John Hutton, the Secretary of State for Work and Pensions, showed admirable restraint in the service of cross-party consensus yesterday. He resisted the temptation to score party points on television, only quoting what the Tories had said during the election about honouring promises made to public servants in the safe obscurity of the Commons, from which, as everyone knows, it takes a long time for word to reach the outside world. If the Tories want to argue that public-sector workers are too well paid, taking pension rights into account, they should, but most people might welcome the fact that teachers and nurses are at last being paid what they deserve.
But why, ask the doom-mongers, should the rest of us work until we are 67 or 68? Because it is not "the rest of us" is why: public-sector workers are entitled to the basic state pension too, and many of "us" in the private sector have pensions that pay out at 60. In any case, the later retirement age is a trade-off for a higher state pension.
So: no crisis. What the Turner report actually says is that we should take some big decisions now, because doing nothing - which is just as much a decision - will put us in an unsatisfactory condition by mid-century. Mainly because most of us are not saving as much as we might wish, in retrospect, that we had.
The fundamental question to be decided, then, is the role of the state in prompting us to save more. That is why the question of whether or not to re-link the basic state pension to earnings rather than prices is secondary. On this, as on nuclear power, it seems to me that no one knows what they are talking about. I am disinclined to believe the Chancellor if he says it is unaffordable. We could, as a nation, easily afford it. But do we want to? Is it desirable to shift our pension provision even slightly towards a taxpayer-funded pay-as-you-go system rather than trying to help people provide for themselves, with tax-funded help targeted on those who cannot?

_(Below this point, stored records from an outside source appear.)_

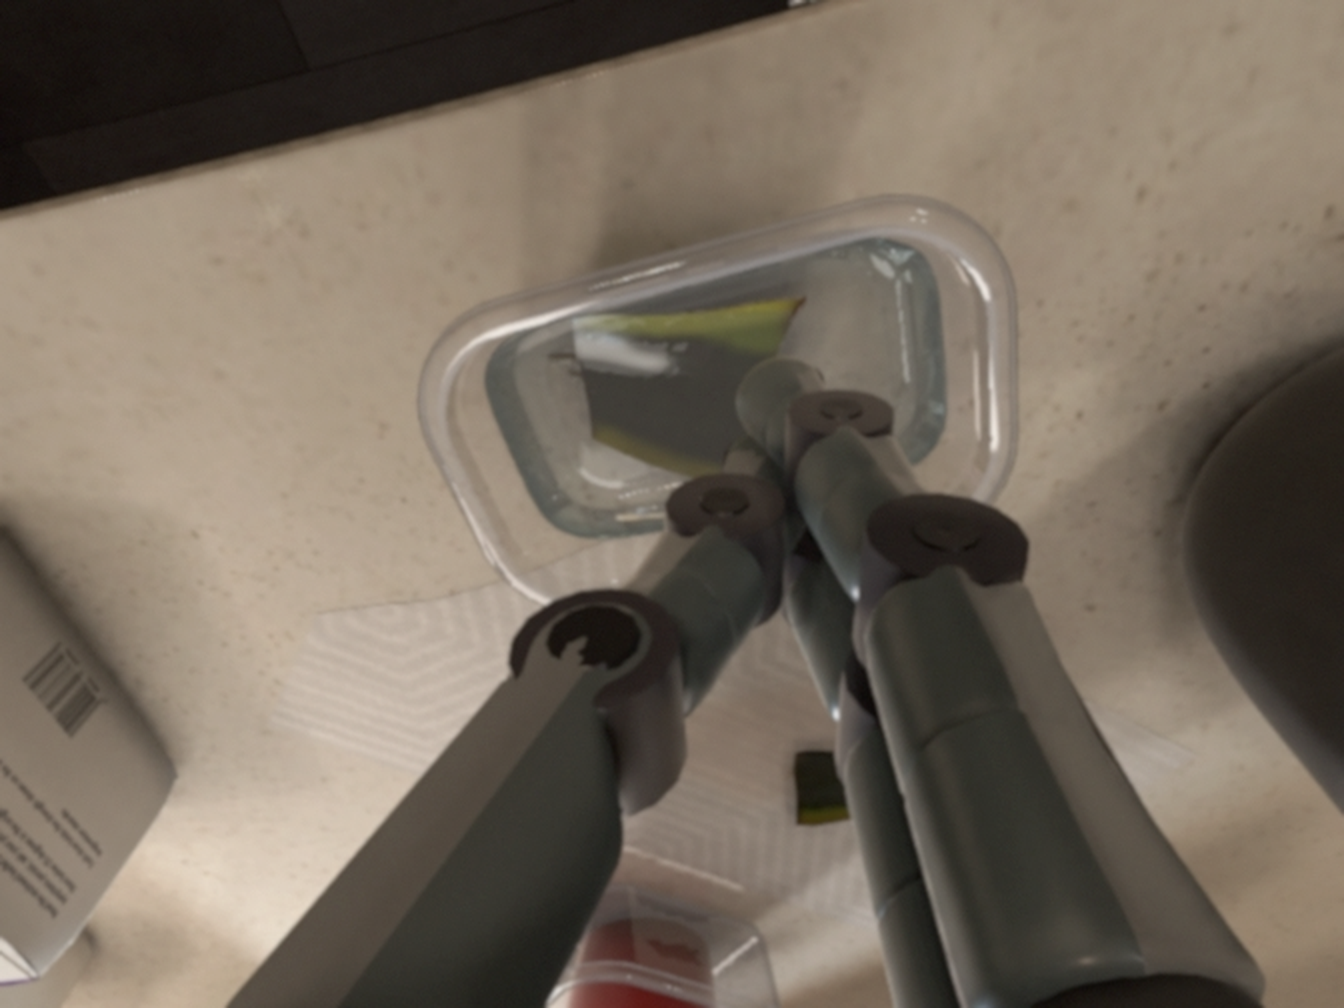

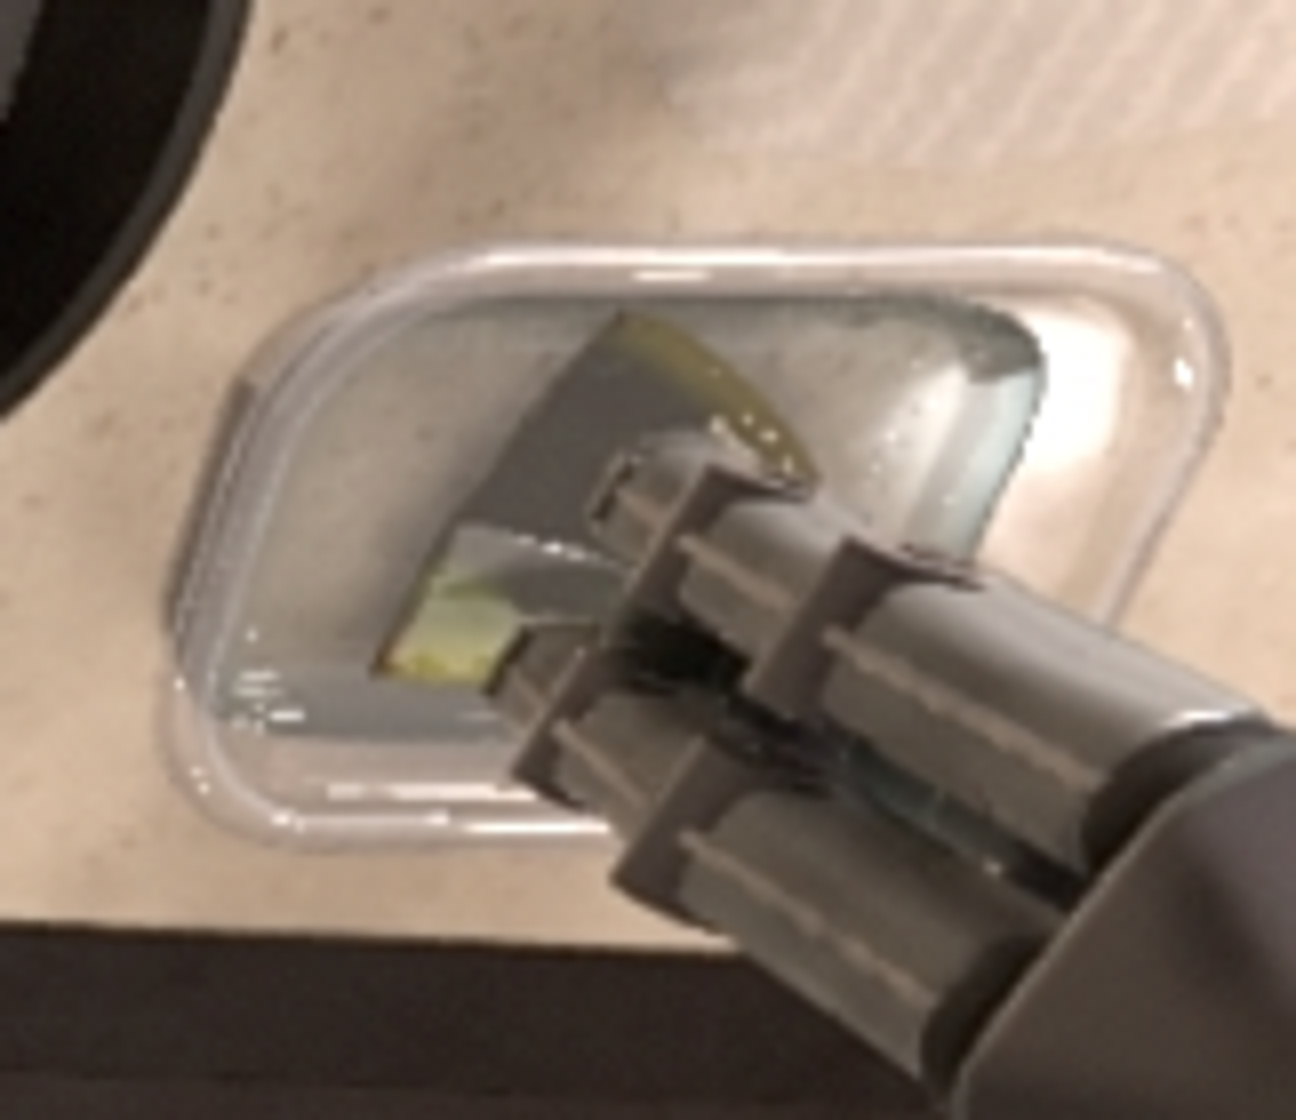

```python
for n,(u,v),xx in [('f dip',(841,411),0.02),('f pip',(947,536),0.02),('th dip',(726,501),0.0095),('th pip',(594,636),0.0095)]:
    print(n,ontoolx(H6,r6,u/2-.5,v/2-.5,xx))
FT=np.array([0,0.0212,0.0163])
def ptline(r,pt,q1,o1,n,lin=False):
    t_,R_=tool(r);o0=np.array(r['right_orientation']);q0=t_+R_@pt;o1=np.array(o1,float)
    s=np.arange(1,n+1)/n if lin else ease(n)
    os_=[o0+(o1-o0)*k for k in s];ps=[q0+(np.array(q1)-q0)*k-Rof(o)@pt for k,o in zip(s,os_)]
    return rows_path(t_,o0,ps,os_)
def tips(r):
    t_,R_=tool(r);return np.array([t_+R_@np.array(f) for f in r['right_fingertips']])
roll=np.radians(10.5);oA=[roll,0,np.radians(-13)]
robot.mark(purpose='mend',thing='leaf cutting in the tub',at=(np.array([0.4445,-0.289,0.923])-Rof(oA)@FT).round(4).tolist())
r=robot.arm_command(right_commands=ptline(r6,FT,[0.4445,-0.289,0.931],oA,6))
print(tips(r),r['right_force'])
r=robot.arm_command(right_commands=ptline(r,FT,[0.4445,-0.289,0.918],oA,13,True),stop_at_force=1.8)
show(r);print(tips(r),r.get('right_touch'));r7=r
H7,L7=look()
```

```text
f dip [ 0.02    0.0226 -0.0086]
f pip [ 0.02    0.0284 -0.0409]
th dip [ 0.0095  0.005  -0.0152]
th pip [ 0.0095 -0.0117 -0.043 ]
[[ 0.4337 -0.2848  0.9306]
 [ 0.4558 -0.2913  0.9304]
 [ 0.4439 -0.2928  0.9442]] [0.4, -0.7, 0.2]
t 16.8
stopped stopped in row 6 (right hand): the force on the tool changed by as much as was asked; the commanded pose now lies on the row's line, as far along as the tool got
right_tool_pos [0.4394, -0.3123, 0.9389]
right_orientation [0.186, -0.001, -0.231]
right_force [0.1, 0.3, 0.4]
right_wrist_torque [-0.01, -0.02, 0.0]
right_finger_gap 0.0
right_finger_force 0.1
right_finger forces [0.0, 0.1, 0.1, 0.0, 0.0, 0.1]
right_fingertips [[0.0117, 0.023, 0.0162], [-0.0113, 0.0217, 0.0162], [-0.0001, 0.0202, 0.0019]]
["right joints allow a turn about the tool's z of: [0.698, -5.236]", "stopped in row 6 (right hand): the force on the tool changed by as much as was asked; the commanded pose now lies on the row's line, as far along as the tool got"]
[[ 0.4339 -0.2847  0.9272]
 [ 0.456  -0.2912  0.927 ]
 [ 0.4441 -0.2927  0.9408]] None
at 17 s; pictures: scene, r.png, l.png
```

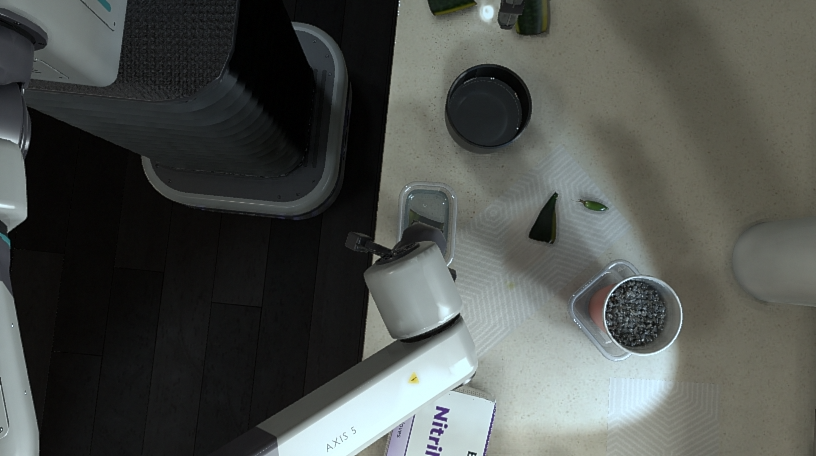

Brown's opposition to restoring the earnings link seems to be right, although it is John Hutton, the Blairite who is allegedly at odds with him, who seems to be better at setting out the rationale of promoting personal responsibility.
The real question, then, is the balance between the deficiencies of the private savings market - pensions mis-selling, Equitable Life and companies defaulting on their obligations - and the role of the state, not in paying for but in organising our retirement. Alistair Darling tried to get that balance right with the stakeholder pension, a simplified personal plan launched four years ago. It didn't work. Now it is Lord Turner's turn. At first glance, his idea of a giant quango investing our savings in a National Pensions Savings Scheme seems unpromising. But maybe it will take this statist hybrid to restore our confidence. In making the big decisions about the future, let us at least get this clear: global warming is a crisis; pensions under-provision is a mild market failure.